When New York City Mayor Zohran Mamdani released his $127 billion preliminary budget for fiscal year 2027 earlier this month, buried inside is a figure that is likely to stop most taxpayers in the country cold. The city’s Department of Education now accounts for roughly 40% of the entire city budget, with a projected-per-pupil spending exceeding $42,000. This is the highest figure among major school districts nationwide and represents a $10,000 increase from previous years.
The number is even harder to process when you consider that enrollment has been moving in the opposite direction. K-12 enrollment had dropped to 793,000 students for the 2025-26 school year, down 2.3% from the prior year and nearly 10% since 2020. The DOE budget, meanwhile, has grown by more than $1 billion annually since 2019, now sitting at approximately $40 billion.
What makes the $42,000 number so striking is how far it sits above what other states are spending. Florida and California, two other hugely popular states for people with young families, are spending far less, and this is a hard reality for New Yorkers to swallow, as California is often thought of as the most expensive state in the country.
How Florida Funds Its Schools at $9,130 Per Student
Florida’s per-pupil spending sits at $9,130 for the 2025-2026 school year, a modest 1.6% increase from the prior year. The base student allocation, the core funding amount before adjustments for grade level or disability status, rose by just $42. This does not keep pace with inflation, and adjusted for today’s dollars, the base allocation falls short of what Florida schools received all the way back in 2007-2008.
The state ranks 42nd nationally in per-pupil spending and 50th in average teacher pay according to the National Education Association (NEA). According to the Florida Education Finance Program, the funding for K-12 is approximately $31.5 billion, a 1.3% or $414 million reduction over the previous year.

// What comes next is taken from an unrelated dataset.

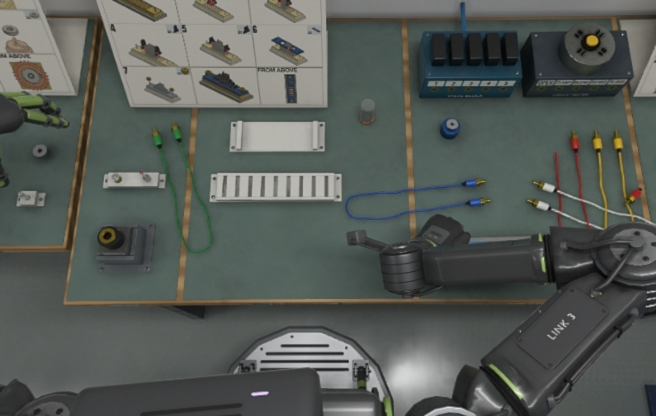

That said, where Florida does shine a little is how it operates a lower-cost operating environment, as teacher salaries, facility costs, and the overall cost of running a school district in most Florida counties do not resemble anything close to operating in the five boroughs. Still, you cannot compare $9,130 to $42,000 and avoid the conclusion that these two systems are funded on entirely different planets.
Where Texas Lands in the Middle
The figures around Texas’s per-pupil funding have been a contentious debate for years, largely because the answer depends on who is doing the math. One such way to look at how much Texas spends is to look at the state allotment that had been stuck at $6,160 since 2019, but Governor Abbott signed an $8.5 billion education spending package into law in June 2025, which added just $55 per student to the base ($6,215) and another $106 in targeted operational funding.
When you add all of the sources, Texas per-pupil spending lands somewhere around the $15,000 market as an “all-in” number that is most often cited by state leaders and national reports and includes all state, local, and federal revenue. At this level, Texas ranks in the bottom 10 states nationally, and per-student funding has actually declined in real terms over the past decade. It’s been reported that as many as 60% of Texas public school districts reported operating with budget deficits in 2025.
Compared to New York City’s $42,000 spend per pupil, Texas is spending less than one-third per student, and while the cost of living accounts for some of this gap, it does not account for all of it. New York City employs more staff per student, pays significantly higher salaries, and operates under mandates like the class-size law that is alone adding $543 million in new spending next school year. The sheer scale of the difference is difficult to rationalize on the cost of living alone.
What the Spending Gap Actually Tells You
The raw per-pupil numbers, $9,130 in Florida and roughly $15,000 in Texas, $27,418 in California, just to add another consideration, and $42,000 in New York City, do not exist in a vacuum. You have to factor in cost-of-living, teacher compensation, infrastructure age, enrollment trends, and state mandates that all shape these figures. New York City’s class-size law requires hiring an estimated 6,000 additional teachers at a cost exceeding $600 million.
You also have its “hold harmless” policy that keeps school budgets flat even as enrollment falls, adding another $400 million annually. These are policy choices and not inevitabilities.
Florida and Texas are dealing with something of the opposite problem in that funding has not kept pace with inflation, teacher shortages are worsening, and both states are redirecting public education dollars toward voucher programs. Florida’s voucher expenditures have grown from $1.4 billion in 2022-23 to $5 billion in 2025-2026, and Texas just created a $1 billion voucher program that is set to launch in 2026-27.
The bottom line is that none of these systems has solved the fundamental question parents care about, which is whether their children are getting a good education. This is especially true when you consider that New York City’s test scores remain middling despite nation-leading spending. Florida’s students have shown gains on some national assessments despite low funding levels. The $42,000 figure in Mamdani’s budget is attention-grabbing to be certain, but the real story is whether any of these systems are translating their dollars into outcomes that justify what taxpayers and families are being asked to support.